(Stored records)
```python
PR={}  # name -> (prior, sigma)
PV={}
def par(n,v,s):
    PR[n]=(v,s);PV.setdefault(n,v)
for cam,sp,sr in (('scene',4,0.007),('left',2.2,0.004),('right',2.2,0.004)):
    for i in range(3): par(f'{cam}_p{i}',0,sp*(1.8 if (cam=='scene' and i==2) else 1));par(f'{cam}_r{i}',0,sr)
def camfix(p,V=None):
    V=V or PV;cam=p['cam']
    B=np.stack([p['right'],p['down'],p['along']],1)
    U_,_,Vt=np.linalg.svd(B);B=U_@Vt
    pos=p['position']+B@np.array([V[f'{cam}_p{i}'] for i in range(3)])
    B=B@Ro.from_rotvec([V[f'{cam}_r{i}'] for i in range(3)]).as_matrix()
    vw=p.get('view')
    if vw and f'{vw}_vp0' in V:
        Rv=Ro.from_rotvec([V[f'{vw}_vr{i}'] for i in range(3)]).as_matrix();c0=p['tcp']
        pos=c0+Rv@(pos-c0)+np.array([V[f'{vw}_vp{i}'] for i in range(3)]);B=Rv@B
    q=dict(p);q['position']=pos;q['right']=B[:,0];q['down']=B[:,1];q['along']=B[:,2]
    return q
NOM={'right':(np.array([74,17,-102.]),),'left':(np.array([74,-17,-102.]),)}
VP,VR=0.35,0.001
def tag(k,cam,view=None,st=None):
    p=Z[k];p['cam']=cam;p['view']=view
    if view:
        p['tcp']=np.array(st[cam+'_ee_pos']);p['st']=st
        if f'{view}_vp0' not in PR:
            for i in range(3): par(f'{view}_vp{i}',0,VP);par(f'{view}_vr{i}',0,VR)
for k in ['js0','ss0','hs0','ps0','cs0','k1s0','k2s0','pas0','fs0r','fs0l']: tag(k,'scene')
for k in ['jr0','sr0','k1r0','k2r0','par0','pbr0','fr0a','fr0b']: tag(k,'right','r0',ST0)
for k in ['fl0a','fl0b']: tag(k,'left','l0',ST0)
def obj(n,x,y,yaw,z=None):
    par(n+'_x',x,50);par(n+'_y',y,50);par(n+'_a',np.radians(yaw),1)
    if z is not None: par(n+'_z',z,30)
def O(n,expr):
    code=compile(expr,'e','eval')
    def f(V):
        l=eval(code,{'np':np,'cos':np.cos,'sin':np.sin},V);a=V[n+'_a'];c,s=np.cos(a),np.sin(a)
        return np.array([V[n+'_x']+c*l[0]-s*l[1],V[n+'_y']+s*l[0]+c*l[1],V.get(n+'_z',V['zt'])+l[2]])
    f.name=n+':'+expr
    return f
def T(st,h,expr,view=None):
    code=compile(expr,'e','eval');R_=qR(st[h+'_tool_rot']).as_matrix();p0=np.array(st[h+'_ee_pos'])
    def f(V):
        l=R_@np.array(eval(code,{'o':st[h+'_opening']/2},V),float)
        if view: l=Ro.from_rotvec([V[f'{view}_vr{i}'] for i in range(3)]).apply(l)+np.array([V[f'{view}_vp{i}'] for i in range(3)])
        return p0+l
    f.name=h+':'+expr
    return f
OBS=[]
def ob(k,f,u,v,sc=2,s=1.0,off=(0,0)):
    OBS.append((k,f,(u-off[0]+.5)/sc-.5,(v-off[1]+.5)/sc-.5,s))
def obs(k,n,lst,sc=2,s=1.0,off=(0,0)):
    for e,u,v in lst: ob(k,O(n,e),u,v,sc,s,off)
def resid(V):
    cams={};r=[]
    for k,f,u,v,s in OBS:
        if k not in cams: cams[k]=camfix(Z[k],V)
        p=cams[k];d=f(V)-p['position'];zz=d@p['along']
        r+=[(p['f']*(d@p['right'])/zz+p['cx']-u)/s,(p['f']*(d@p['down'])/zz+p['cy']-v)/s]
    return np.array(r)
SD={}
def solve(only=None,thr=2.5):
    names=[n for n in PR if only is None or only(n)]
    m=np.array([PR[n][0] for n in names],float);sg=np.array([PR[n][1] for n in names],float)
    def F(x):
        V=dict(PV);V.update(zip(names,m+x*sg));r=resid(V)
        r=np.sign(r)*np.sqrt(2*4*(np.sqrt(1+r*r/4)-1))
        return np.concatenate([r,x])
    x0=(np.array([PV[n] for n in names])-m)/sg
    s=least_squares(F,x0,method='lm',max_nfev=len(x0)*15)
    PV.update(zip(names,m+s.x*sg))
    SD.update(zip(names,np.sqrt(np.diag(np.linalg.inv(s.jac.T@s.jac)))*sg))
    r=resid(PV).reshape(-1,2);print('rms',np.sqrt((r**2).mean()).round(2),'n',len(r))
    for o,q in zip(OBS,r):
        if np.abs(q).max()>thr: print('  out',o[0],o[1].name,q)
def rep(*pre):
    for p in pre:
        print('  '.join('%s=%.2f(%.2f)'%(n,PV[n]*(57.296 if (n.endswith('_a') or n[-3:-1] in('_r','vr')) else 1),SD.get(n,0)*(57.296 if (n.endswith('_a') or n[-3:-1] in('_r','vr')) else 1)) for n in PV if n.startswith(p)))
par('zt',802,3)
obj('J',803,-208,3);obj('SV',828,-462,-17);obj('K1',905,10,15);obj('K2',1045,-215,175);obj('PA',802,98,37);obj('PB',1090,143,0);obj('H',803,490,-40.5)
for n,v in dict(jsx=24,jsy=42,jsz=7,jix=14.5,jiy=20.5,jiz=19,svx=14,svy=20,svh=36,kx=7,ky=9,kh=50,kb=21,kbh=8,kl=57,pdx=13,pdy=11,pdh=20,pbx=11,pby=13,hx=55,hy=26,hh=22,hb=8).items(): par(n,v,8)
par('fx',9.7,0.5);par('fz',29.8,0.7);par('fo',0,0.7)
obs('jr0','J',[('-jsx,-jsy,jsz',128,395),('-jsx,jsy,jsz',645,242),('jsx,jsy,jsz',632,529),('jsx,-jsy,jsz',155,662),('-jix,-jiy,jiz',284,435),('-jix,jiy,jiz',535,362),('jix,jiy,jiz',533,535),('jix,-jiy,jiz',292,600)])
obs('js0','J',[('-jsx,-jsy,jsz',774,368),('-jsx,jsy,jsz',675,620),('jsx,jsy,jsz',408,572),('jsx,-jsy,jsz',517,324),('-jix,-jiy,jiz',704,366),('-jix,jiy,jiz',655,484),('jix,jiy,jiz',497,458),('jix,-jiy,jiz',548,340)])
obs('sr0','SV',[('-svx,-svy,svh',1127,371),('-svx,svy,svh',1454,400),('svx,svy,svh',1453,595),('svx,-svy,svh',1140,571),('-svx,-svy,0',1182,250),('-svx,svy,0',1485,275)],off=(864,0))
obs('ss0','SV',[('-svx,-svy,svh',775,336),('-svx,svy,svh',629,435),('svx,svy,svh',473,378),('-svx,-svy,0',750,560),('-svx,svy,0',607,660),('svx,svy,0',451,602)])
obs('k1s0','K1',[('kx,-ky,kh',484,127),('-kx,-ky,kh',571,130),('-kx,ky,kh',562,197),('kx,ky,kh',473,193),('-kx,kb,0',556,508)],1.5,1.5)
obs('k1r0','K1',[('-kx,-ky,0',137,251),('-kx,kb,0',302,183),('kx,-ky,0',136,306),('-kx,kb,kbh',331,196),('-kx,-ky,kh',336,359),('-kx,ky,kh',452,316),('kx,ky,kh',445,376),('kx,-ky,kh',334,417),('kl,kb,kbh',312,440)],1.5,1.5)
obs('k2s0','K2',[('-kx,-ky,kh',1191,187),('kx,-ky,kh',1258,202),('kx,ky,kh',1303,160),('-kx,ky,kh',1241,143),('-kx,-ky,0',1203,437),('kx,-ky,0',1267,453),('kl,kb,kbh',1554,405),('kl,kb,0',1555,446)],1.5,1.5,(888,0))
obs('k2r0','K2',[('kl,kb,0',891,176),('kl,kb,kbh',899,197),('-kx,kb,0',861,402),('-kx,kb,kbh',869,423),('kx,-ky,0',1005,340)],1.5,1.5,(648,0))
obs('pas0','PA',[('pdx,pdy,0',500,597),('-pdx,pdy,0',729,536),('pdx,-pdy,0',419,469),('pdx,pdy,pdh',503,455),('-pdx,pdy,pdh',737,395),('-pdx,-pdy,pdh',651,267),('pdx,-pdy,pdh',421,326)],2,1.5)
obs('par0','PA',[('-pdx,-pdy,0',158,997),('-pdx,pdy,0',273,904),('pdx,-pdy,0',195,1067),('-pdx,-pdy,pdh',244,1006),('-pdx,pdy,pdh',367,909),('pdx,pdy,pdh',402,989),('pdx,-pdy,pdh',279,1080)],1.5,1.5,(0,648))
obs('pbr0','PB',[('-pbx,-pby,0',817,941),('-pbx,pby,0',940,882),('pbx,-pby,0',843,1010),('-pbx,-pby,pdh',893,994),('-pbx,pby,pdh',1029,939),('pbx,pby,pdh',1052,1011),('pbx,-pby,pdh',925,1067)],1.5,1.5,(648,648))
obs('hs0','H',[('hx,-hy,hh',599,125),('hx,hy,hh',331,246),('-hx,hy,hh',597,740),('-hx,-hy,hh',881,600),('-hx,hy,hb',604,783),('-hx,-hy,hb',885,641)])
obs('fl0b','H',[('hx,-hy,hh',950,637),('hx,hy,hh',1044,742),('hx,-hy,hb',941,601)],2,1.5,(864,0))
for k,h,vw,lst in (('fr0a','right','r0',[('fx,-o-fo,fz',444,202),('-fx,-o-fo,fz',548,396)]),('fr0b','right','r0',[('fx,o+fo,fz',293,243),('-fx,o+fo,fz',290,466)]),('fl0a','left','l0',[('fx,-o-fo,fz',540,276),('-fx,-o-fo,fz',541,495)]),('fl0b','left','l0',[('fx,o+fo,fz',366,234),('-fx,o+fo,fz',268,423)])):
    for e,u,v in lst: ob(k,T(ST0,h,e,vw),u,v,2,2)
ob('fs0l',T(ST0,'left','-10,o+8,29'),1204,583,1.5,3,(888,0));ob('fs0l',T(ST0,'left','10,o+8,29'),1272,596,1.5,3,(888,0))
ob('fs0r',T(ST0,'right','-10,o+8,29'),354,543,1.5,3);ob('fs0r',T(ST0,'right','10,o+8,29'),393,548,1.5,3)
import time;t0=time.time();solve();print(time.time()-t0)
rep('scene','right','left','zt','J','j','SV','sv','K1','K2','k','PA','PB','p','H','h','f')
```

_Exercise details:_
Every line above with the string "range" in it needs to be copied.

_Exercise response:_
    for i in range(3): par(f'{cam}_p{i}',0,sp*(1.8 if (cam=='scene' and i==2) else 1));par(f'{cam}_r{i}',0,sr)
    pos=p['position']+B@np.array([V[f'{cam}_p{i}'] for i in range(3)])
    B=B@Ro.from_rotvec([V[f'{cam}_r{i}'] for i in range(3)]).as_matrix()
        Rv=Ro.from_rotvec([V[f'{vw}_vr{i}'] for i in range(3)]).as_matrix();c0=p['tcp']
        pos=c0+Rv@(pos-c0)+np.array([V[f'{vw}_vp{i}'] for i in range(3)]);B=Rv@B
            for i in range(3): par(f'{view}_vp{i}',0,VP);par(f'{view}_vr{i}',0,VR)
        if view: l=Ro.from_rotvec([V[f'{view}_vr{i}'] for i in range(3)]).apply(l)+np.array([V[f'{view}_vp{i}'] for i in range(3)])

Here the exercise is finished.